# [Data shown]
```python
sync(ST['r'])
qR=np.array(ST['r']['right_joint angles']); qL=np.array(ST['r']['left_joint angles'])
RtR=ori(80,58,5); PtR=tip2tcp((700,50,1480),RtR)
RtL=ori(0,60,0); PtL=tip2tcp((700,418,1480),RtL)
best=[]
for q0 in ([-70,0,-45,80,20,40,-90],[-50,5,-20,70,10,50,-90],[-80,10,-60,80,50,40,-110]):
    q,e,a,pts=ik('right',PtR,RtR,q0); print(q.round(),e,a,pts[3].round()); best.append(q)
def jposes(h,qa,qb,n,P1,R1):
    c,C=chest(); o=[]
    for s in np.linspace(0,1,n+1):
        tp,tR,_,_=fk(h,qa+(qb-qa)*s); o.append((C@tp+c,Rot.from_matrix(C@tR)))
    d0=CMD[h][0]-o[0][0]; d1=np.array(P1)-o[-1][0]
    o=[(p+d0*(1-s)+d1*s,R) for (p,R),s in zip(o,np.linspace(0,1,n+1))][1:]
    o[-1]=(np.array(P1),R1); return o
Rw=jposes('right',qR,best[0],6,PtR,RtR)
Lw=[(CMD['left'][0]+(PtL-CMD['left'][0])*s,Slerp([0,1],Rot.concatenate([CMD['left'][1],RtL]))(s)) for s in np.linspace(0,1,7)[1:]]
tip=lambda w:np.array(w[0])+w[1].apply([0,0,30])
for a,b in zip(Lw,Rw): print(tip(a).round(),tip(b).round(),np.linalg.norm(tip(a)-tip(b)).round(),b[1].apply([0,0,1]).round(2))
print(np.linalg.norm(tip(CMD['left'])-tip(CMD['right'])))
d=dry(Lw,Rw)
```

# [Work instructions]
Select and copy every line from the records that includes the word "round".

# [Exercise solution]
    q,e,a,pts=ik('right',PtR,RtR,q0); print(q.round(),e,a,pts[3].round()); best.append(q)
for a,b in zip(Lw,Rw): print(tip(a).round(),tip(b).round(),np.linalg.norm(tip(a)-tip(b)).round(),b[1].apply([0,0,1]).round(2))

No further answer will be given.